Está bastante claro que el inglés es el idioma del business en nuestros tiempos y por lo tanto es imprescindible tener fluidez a la hora de negociar precios y condiciones, por mucho que sepamos de incoterms por ejemplo, necesitaremos entender qué estamos negociando y sobretodo también conocer las necesidades de esos clientes.

Por esa misma razón, para poder llegar más a ellos, siempre será más favorable conocer otras lenguas que nos faciliten ese primer contacto o acercamiento, cuantas más facilidades se encuentren, más receptivos e incluso confiantes podrán estar. Porque como en cualquier negocio en casa o donde sea, una buena atención al cliente y el cuidado de la imagen y de los detalles, va a influir mucho en el porvenir de la empresa.

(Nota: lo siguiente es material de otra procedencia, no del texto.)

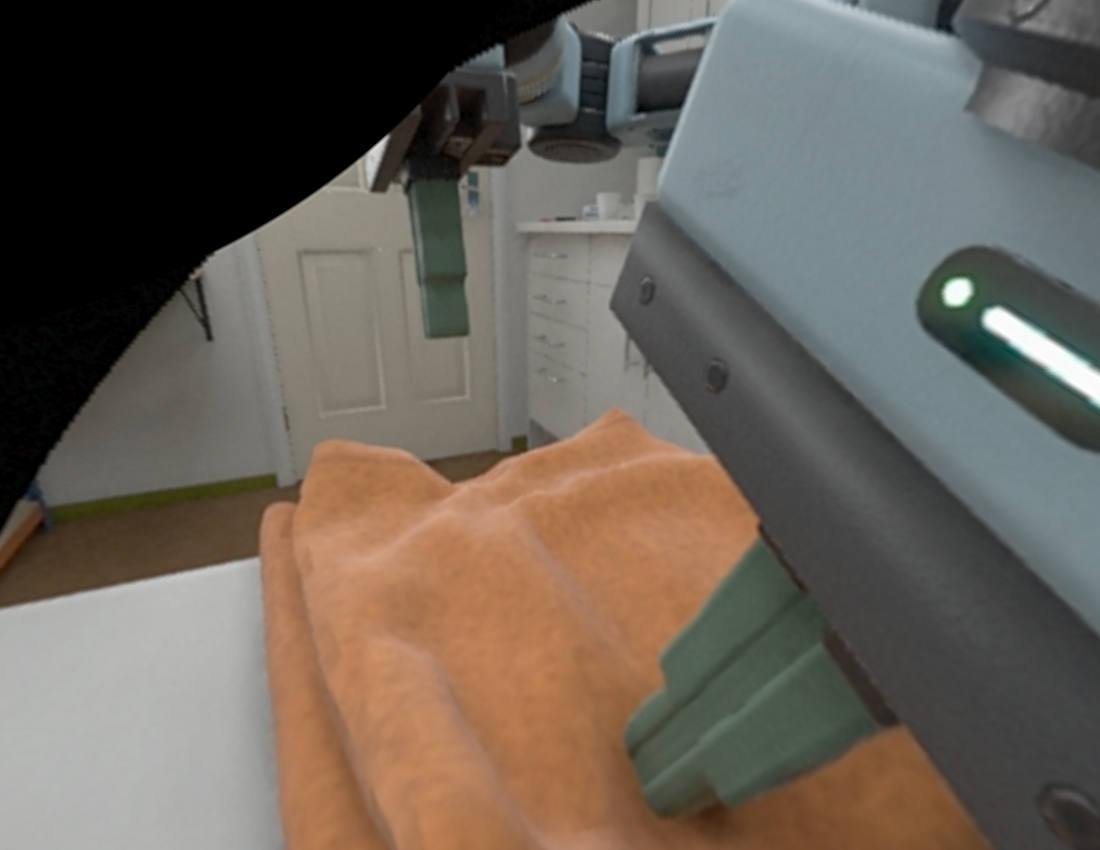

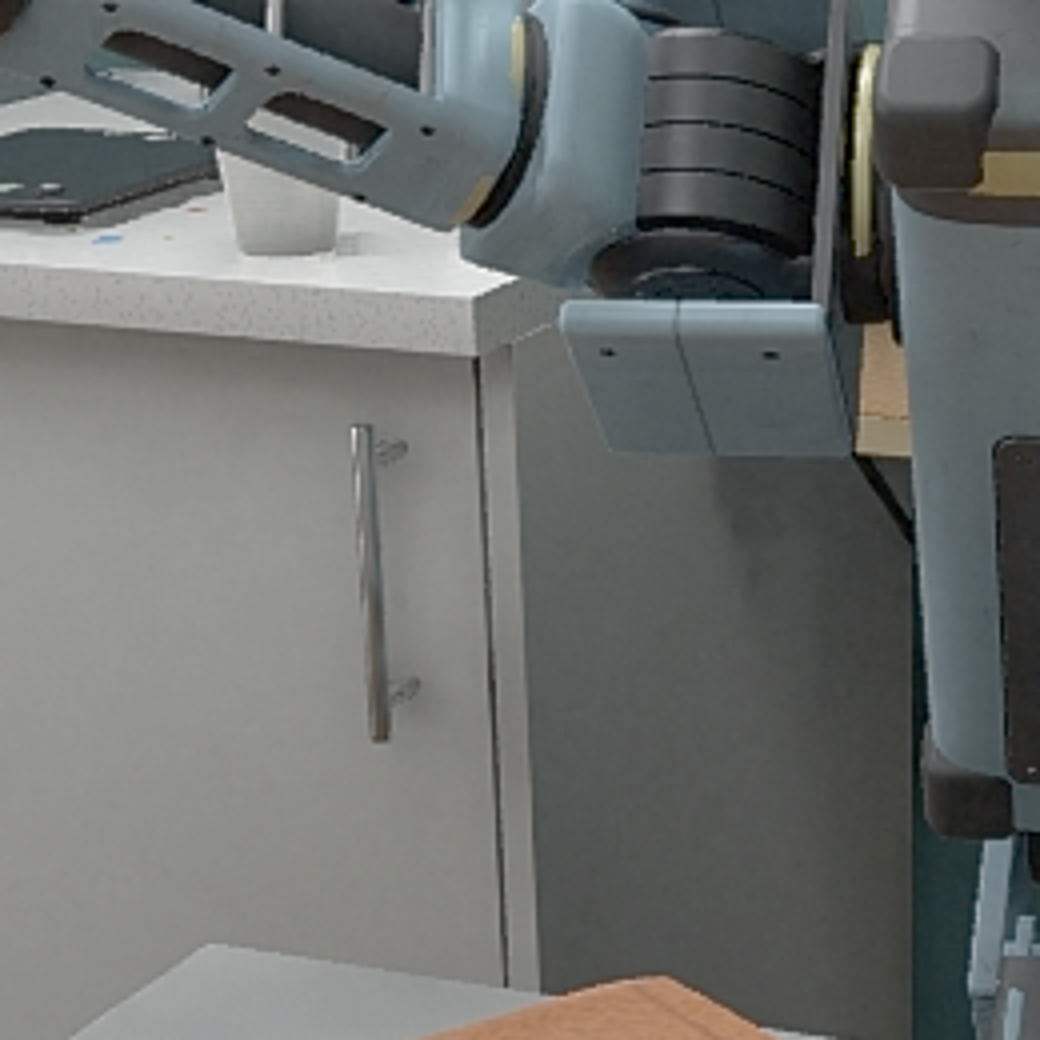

Entre esos detalles, como también ya comentamos anteriormente en otro post, tener una buena web, bien hecha, a ser posible en diferentes idiomas (pero siempre cuidando la calidad de las traducciones, y por supuesto, de la ortografía, además del logo y más cosas…).

Deberemos pensar igualmente en los modos de pago, pensar en cuáles son las maneras más frecuentes en que se paga en otros mercados, estudiar cuál nos conviene más, porque tanto el cambio de moneda, impuestos o seguros de riesgo por impago, variarán nuestros beneficios.

Seguramente en muchos de estos casos, nos comuniquemos muchos a través de mensajes y correos electrónicos, y aunque demos por sentado la sencillez y la inmediatez de este sistema, no debemos olvidar las buenas formas. Repasar la redacción, poner un encabezamiento y un saludo (no sólo pre-escrito en la firma) ayudará a mantener una relación cercana pero educada y formal, la muestra de confianza es básica. Y no olvidar respetar costumbres, sobre algunas deberemos informarnos quizás más específicamente, otras son más de sentido común, como tener cuidado con las horas a las que mandamos algo o llamamos para confirmar algo.

Y si decidimos tener una reunión, ¿mejor presencial o virtual? Es evidente que las videoconferencias o llamadas pueden evitarnos muchos costes de desplazamiento y perder mucho tiempo, pero a veces hace falta. Aunque las telecomunicaciones nos ayudan a tener un negocio más eficiente, como decíamos la confianza mejora nuestras relaciones comerciales, y sobre todo en algunas culturas más reticentes o que conciben el comerciar como algo más personal. Entonces convendrá en alguna ocasión invitar a ese cliente a visitar la empresa o fábrica, a conocer de primera mano, dónde y cómo se realizan los productos que desea comprar. En esos casos, hay que preparar bien ese encuentro, tanto el recibimiento, la estancia y la visita en sí, prestándoles atención y hacerles sentir bienvenidos no sólo en la empresa, pero también en la ciudad y país. Hay que comportarse como buen anfitrión y si somos invitados nosotros, ser un considerado huésped.

La clave está siempre en cuidar al cliente, sea de donde sea.